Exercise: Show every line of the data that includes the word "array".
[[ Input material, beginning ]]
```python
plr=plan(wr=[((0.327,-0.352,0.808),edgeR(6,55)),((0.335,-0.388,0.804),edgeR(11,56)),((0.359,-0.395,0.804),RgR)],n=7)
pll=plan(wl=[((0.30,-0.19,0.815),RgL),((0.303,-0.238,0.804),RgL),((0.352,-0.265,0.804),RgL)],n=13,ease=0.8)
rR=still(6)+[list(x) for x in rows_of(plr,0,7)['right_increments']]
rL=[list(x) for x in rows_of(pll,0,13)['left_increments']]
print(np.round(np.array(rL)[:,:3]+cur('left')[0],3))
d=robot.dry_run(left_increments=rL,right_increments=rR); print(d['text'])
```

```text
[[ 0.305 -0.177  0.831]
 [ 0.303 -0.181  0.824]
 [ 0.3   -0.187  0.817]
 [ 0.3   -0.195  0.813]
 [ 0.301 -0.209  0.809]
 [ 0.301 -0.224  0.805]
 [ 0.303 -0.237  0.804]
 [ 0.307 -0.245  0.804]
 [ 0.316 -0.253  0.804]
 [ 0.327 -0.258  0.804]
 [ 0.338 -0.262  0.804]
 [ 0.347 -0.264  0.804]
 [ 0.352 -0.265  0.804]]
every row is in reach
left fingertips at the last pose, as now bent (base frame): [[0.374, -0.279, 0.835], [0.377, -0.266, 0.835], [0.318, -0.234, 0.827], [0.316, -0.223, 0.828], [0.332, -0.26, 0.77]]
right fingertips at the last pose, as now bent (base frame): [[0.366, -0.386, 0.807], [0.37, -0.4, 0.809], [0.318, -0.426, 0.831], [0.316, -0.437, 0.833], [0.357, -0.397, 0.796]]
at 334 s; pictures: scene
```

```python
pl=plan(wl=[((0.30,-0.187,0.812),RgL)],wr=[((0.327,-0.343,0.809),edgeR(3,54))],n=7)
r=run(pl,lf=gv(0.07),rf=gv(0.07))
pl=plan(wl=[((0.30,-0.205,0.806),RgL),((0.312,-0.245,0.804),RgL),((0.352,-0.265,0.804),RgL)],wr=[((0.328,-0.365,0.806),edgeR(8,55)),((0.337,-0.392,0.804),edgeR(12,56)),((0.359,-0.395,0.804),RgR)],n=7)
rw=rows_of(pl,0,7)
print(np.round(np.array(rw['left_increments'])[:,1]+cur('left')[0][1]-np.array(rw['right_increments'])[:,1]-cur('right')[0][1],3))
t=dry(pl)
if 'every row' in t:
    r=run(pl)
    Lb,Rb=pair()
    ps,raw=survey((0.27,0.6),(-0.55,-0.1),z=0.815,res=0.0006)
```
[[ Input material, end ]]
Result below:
print(np.round(np.array(rL)[:,:3]+cur('left')[0],3))
print(np.round(np.array(rw['left_increments'])[:,1]+cur('left')[0][1]-np.array(rw['right_increments'])[:,1]-cur('right')[0][1],3))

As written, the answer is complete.